Since it started streaming six years ago, KEXP has cultivated a following across the globe. Before Arbitron shut down its online metric, MeasureCast, KEXP was ranked sixth among streaming stations in the country and was the number-one streaming terrestrial radio station. More than a third of donations during KEXP pledge drives comes from outside Washington State. The personality of the DJs—who program their own shows—is one of the keys to the station's success, according to program director Kevin Cole.

"Definitely having eclecticism flies in the face of traditional programming," Cole says. "But we not only champion the music and the artist, we champion the DJ here. We consider the DJ the curator and that's part of what makes KEXP special."

Streaming is just one of the ways in which KEXP has been ahead of the curve. The station also has a 14-day broadcast archive, an archive of in-studio performances, and an hour-long weekly podcast.

"We've become distribution agnostics—we don't care how you get KEXP," says executive director Tom Mara.

The big radio conglomerates are just starting to tap these new distribution media. Youth-skewing stations such as The Mountain and The End offer podcasts of their morning shows. Others have archived band interviews. In the next couple weeks, CBS Radio plans to begin streaming its five Seattle stations for the first time.

"We've wanted to do it for a long time," says McDonald. "The company is far more progressive at the top than it's ever been with regard to understanding it's a million-channel world—or is about to be with all the options."

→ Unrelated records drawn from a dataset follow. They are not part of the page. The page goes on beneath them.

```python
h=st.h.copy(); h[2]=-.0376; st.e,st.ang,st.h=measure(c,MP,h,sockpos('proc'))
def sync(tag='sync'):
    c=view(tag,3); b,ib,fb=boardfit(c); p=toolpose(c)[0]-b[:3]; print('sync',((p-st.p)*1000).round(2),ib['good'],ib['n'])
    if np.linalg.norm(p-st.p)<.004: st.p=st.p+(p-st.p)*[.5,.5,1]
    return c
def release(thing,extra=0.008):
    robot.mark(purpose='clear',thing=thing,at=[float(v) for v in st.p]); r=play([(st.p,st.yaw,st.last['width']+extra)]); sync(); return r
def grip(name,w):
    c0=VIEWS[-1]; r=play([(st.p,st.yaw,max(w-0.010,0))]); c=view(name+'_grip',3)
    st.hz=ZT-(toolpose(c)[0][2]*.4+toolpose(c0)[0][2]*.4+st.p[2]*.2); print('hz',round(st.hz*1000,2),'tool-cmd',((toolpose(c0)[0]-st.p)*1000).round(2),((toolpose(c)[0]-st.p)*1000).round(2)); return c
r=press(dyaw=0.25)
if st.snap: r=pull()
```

Radio's tendency to ignore the very young and very old (those over 50 are the largest audience for satellite radio) may already have doomed it with the coming generation for whom radio is like the phonograph. According to Jerry Del Colliano, professor of music industry at USC's Thornton School of Music, the internet's interactivity (think MySpace and instant messaging) is far more integral to this new generation's identity than cold media like television or radio.

"I don't care if terrestrial radio stands on its head, it's not where the kids will go," says Del Colliano. "Do [you expect young listeners to] give up these virtual communities, this back-and-forth communication, for radio—[which] you can't program and you can't get what you want, when you want it (a hallmark of this generation)?"

A study commissioned by USC found that 85 percent of those aged 12–24 preferred MP3s to terrestrial radio, though at least half listen to internet radio, and a third of those spend at least an hour a day listening. Even with the iPod, people still need ways to discover and vet new music.

"People look to the media as filters," says Ben London, executive director of the Pacific Northwest Chapter of the Recording Academy. "Not everyone has the time to search through the bins and the millions of records."

Radio's traditionally had that role, but it lost a lot of its personality and luster during the '90s, in the wake of consolidation.

"[Radio stations] are waking up to the need to do formats that have some kind of local presence and cut back on the spot loads. The question is how quickly they can turn it around. They've got as much time as it takes broadband devices to make it to the car to figure out how to have a product good enough that it will port over," says iN3 radio consultant Robert Unmacht. "There'll be a place for distinctive content. But if you're Jack #47?"